Background: Conduit pulmonary arterial stiffening and the resultant increase in pulmonary vascular impedance has emerged as an important underlying driver of pulmonary arterial hypertension (PAH) contributing to right heart failure. Thus, anti-remodeling therapy could be beneficial in decelerating disease progress. Given that matrix deposition is central to vascular remodeling, we evaluated the role of the collagen crosslinking enzyme lysyl-oxidase-like-2 (LOXL2) in this study.

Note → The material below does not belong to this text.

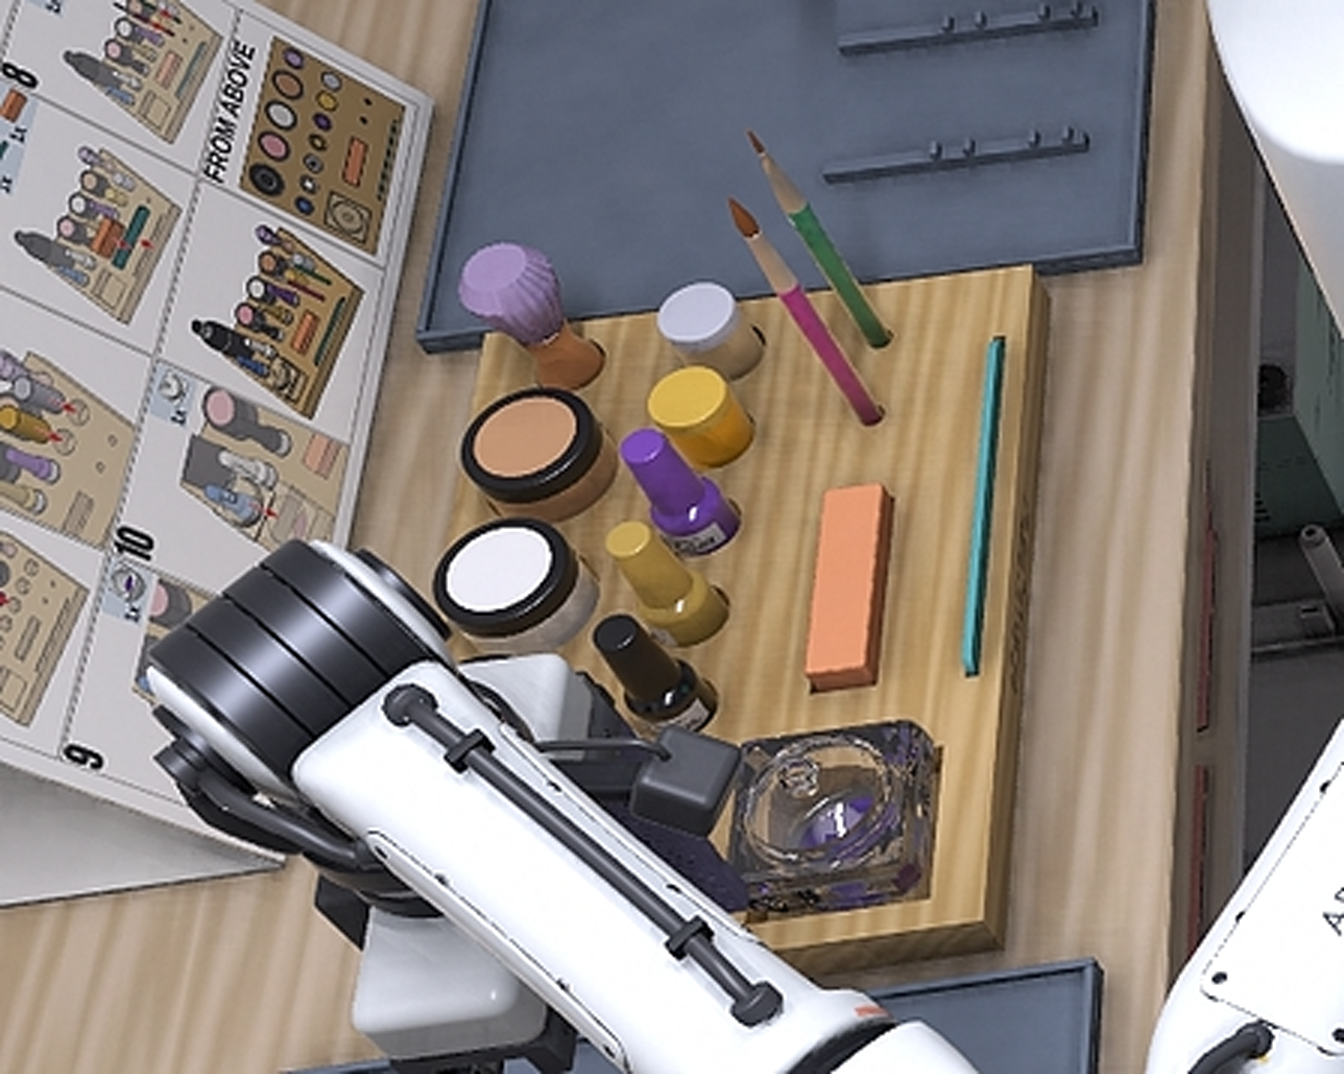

Methods and Results: Human pulmonary artery (PA) endothelial cells subjected to hypoxia showed increased LOXL2 secretion into the media, while LOXL2 abundance in the cytosol is decreased. Rats were injected with either SU5416 followed by continuous exposure to hypoxia (SuHx) or exposed to monocrotaline (MCT) and placed at room air for four weeks, with half of the animals treated with PAT1251 (LOXL2 inhibitor). Animals in the PAH groups had markedly increased Fulton indices, while animals treated with PAT1251 were protected. The stress-strain relationship, indicative of passive vascular stiffness, shifted upward in SuHx and MCT rats while fully recovered with LOXL2 inhibition. Vascular reactivity of isolated PAs, showed decreased contractility and impaired endothelial function in PAH animals that was absent in controls. Right ventricular pressure-volume loops demonstrate restored PA pressures, and arterial elastance. Furthermore, right heart catheterization data was also corroborated in a LOXL2+/- mouse model, which we showed increased PA pressures and arterial elastance in wildtypes subjected to SuHx, while LOXL2+/- animals were protected.
Conclusion: At a cellular and tissue level, hypoxia results in increased LOXL2 secretion. This coincides with increased endothelial dysfunction, decreased smooth muscle cell contractility, and increased vessel stiffness. Animals exposed to SuHx or MCT demonstrate higher pulmonary artery pressures, increased right ventricular elastance, and impaired cardiac relaxation. Pharmacological LOXL2 inhibition or genetic knockdown are protective in models of PAH. This data suggests evaluating LOXL2’s role in pulmonary hypertension in more detail.